Bits, Bytes und Bakterien: Systembiologie-Woche am MDC

Lässt sich das Leben von Mikroorganismen mathematisch beschreiben? Um Fragen wie diese geht es bei der MINT-Excellence-Akademie „Systembiologie“, die vom 6. bis 10. Februar 2017 am MDC stattfindet. 20 Schülerinnen und Schüler aus ganz Deutschland lernen im Labor und am Rechner, wie Wissenschaftler biologische Vorgänge modellieren.

An Laborbänken hantieren und komplexe Rechenmodelle ausprobieren: Bei der MINT-Excellence-Akademie „Systembiologie“ schlüpfen die teilnehmenden Schülerinnen und Schüler für ein paar Tage in die Rolle von Mathematikerinnen und Biologen. Die Systembiologie-Woche ist eine Veranstaltung des nationalen Excellence-Schulnetzwerks MINT-EC, zu dessen Mitgliedern auch das Max-Delbrück-Centrum für Molekulare Medizin in der Helmholtz-Gemeinschaft (MDC) gehört, und des Gläsernen Labors am MDC. Die Veranstaltung wird von der Joachim Herz Stiftung gefördert, die das Konzept entwickelt hat, und bietet ein umfassendes Programm: Vormittags geben Dozenten der Joachim Herz Stiftung Einblicke in die Theorie und erklären beispielsweise, wie sich Bakterienwachstum mathematisch modellieren lässt. Zusätzlich können sich die Schülerinnen und Schüler bei Experimenten im Gläsernen Labor praktisch erproben. An den Nachmittagen hospitieren sie in insgesamt zehn Laboren des Berlin Institute for Medical Systems Biology (BIMSB) am MDC, wo sie den Forschenden über die Schulter schauen können.

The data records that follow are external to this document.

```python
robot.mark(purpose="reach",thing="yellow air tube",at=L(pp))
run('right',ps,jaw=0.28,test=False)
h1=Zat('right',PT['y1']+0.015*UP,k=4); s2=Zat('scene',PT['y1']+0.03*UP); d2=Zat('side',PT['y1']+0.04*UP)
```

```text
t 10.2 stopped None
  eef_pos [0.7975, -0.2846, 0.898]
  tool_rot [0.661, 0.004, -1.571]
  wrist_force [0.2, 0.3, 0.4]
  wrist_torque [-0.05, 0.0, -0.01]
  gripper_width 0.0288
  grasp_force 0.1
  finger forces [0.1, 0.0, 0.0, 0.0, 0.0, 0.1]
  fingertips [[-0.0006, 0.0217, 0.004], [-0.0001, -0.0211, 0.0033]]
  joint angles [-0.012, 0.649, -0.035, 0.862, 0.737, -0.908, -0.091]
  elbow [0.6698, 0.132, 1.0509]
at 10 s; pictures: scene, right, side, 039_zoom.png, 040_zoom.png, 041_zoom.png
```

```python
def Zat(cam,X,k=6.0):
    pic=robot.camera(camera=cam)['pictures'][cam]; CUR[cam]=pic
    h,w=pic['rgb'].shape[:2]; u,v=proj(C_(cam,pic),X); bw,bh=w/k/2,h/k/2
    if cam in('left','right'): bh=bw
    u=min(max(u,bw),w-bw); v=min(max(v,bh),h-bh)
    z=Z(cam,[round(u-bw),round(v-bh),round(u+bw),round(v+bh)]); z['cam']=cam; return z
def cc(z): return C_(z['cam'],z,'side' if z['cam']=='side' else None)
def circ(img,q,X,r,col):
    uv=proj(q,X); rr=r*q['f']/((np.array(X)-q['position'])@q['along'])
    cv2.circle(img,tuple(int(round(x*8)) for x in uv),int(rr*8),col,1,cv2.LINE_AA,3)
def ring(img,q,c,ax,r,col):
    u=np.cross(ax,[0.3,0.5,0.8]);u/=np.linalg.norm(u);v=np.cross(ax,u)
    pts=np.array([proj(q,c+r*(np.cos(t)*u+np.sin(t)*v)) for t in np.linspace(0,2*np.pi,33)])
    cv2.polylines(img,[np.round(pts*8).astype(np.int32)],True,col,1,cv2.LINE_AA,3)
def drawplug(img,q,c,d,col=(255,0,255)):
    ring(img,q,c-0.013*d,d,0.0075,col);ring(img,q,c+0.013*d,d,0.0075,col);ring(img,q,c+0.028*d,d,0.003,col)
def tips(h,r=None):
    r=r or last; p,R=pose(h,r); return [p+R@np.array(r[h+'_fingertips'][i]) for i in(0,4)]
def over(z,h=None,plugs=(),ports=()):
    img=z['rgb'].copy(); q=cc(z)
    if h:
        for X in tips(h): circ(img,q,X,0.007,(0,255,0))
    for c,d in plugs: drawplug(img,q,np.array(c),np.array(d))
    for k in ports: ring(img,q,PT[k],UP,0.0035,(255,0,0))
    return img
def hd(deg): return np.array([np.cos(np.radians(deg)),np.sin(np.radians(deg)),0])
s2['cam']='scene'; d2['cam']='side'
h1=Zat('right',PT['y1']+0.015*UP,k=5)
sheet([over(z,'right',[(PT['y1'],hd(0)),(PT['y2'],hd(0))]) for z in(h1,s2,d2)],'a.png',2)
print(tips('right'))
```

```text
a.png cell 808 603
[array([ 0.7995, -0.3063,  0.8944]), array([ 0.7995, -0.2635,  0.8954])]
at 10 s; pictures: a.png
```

Zum Beispiel im Labor der Gruppe von Prof. Dr. Ana Pombo: „Ich habe den zwei Schülern, die bei uns waren, erklärt, was Stammzellen sind, wie man sie züchtet und lagert. Sie haben interessiert zugehört und viele Fragen gestellt. Ich glaube, es hat ihnen wirklich gut gefallen und sie konnten einiges mitnehmen“, berichtet Forscherin Dr. Marta Slimak-Mastrobuoni. Die Gäste waren nur 3,5 Stunden im Pombo-Labor, aber das Programm hatte es in sich. Die Schüler erhielten neben dem Stammzell-Schnellkurs eine Einführung in Bildgebung per Laser-Mikroskop, und erfuhren, wie Genome Architecture Mapping (GAM) funktioniert, eine neue Methode, um die dreidimensionale Struktur des Erbguts im Zellkern zu analysieren. Anschließend beschäftigten sie sich mit der Gewinnung, Verarbeitung, Visualisierung und Auswertung von Sequenzierdaten aus dem Genom.

Abschluss und Höhepunkt der Systembiologie-Woche ist ein Mini-Symposium am Freitag, bei dem alle beteiligten Labore kurze Vorträge über ihre Arbeit halten und die Schüler ihre Experimente vom Gläsernen Labor vorstellen. Die Systembiologie-Woche ist bereits die zweite große Veranstaltung, die das MDC im Rahmen seines Engagements im MINT-EC-Netz organisiert; 2013 fand die erste MINT-Excellence-Akademie am MDC statt.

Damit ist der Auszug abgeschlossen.